The merits of shifting Significance
I think most critiques of the “Redefine Statistical Significance” paper miss these points. Many arguments in the Alpha Wars revolve around whether lowering Alpha represents an improved way of doing science. The way such a redefinition would shake up the entire landscape, basically provide a ‘soft reset’ to the way much of science is done and communicated, seems to be ignored.
Journals, editors, reviews, and researcher will now have to choose how p values should be labelled. This shifting of alpha from the arbitrary value of .05 emphasizes that arbitrariness. Given the Open Science movement, it is unlikely that .005 will just become a new threshold that is clutched onto as stubbornly as the .05 threshold is currently.

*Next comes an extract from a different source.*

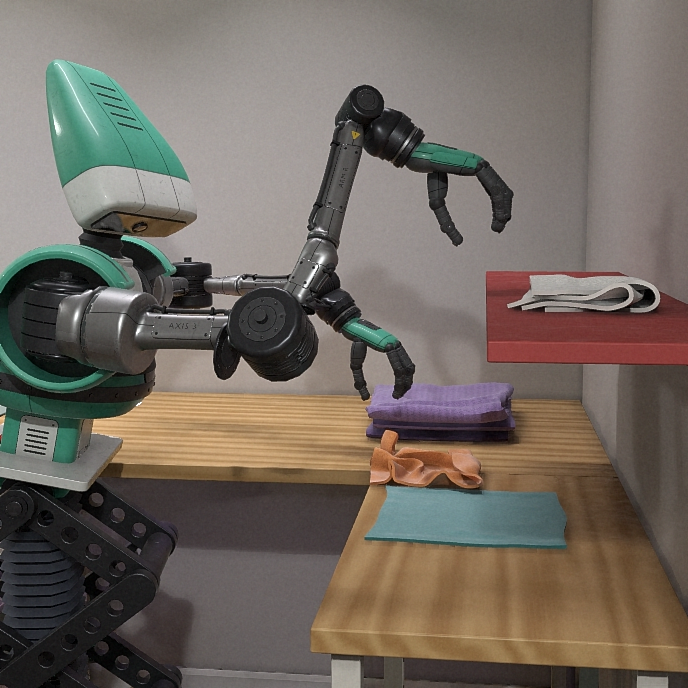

The introduction of the label of .05 as ‘suggestive’ is, in this respect, a brilliant move, especially coupled with the explicit recommendation that suggestive results should not suddenly become less publishable.
If we embrace .005 as a threshold for significance, journals will immediately have to reconsider their publication practices. This may finally help journals to take the step towards publishing all research, regardless of outcomes (something we already do at Health Psychology Bulletin, by the way). After all, they have to make some choice anyway: this re-calibration can catalyze this change.

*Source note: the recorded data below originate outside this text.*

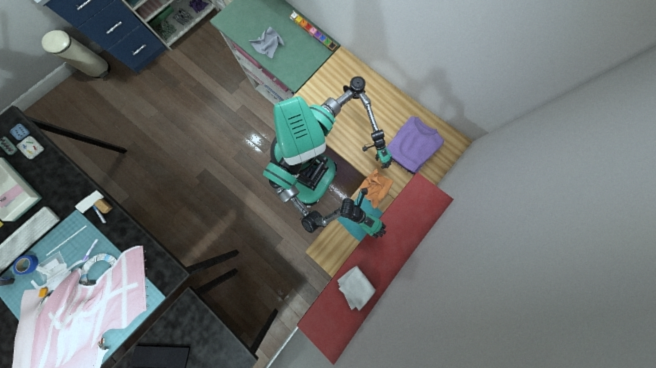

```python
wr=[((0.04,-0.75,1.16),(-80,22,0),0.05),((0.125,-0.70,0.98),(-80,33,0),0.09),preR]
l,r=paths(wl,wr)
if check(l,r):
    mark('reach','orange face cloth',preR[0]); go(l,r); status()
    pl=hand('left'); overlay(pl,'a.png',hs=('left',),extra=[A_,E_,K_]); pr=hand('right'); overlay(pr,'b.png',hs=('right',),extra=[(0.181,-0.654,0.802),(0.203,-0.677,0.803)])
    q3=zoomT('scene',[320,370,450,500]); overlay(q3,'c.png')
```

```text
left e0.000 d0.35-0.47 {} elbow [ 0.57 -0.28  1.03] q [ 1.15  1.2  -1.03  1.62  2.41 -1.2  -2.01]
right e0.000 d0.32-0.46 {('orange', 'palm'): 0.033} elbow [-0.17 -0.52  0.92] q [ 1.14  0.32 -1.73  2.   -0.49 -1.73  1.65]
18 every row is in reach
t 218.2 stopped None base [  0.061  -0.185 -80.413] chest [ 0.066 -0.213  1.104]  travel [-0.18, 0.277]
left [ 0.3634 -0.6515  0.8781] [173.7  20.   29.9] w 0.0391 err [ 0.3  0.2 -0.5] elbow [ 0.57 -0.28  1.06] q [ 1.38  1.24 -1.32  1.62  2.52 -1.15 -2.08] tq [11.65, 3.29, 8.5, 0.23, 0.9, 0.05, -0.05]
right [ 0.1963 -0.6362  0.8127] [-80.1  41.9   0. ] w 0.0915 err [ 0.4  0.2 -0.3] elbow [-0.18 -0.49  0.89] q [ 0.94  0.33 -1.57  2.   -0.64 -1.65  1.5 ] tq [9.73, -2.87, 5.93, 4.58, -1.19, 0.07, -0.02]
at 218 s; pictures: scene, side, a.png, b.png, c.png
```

Researchers who have spent most of their career ‘striving for significance’ are more likely to start running larger sample sizes, which would be a great development. Also, study results that make it to the media will be much less likely to be wrong.
The brilliance of this proposal is that it, so to speak, subverts the system from within. Even though the paper’s authors probably all agree that in many situations, NHST is misapplied, and that it often shouldn’t be used in the first place, they managed to formulate a solution that works from within the present dysfunctional context. As they say, this is easy to implement, and doesn’t require new skills of the researchers who will have to use it.
Many responses to this proposal have argued that the solution is not simply shifting alpha, but instead statistics and methodology have to be applied properly. Researchers should use Bayesian approaches more, or set a custom alpha value for each study depending on what exactly they’re studying, or simply power their studies properly.
While all this is true, all these suggestions ignore the wider context and the inconvenient truth that many researchers don’t want to learn more statistics, and just want to do research and yield sensational results.
The New Alpha implores a much more humble attitude from the researcher. Researchers can keep on doing the same studies, and can even keep powering their studies for alpha = .05 - but their descriptions of their results would be much more accurate. This would prevent horrible articles like this one (based on this Plos One paper with 20 participants). The researchers would have indicated that their results are suggestive and deserving of more researcher; they would then have done the additional research, and in a follow-up paper based on a more powerful study, either refuted or confirmed the initial results. If this second paper would be covered in the media, the likelihood of spreading misinformation, eventually eroding trust in psychological science, would be much lower.
So, if nothing else, the New Alpha would foster appropriate humility. It would, hopefully, prevent reading too much into results from single studies. In that sense, it can be seen as a heuristic instrument to help ameliorate the biases scientists suffer, being human.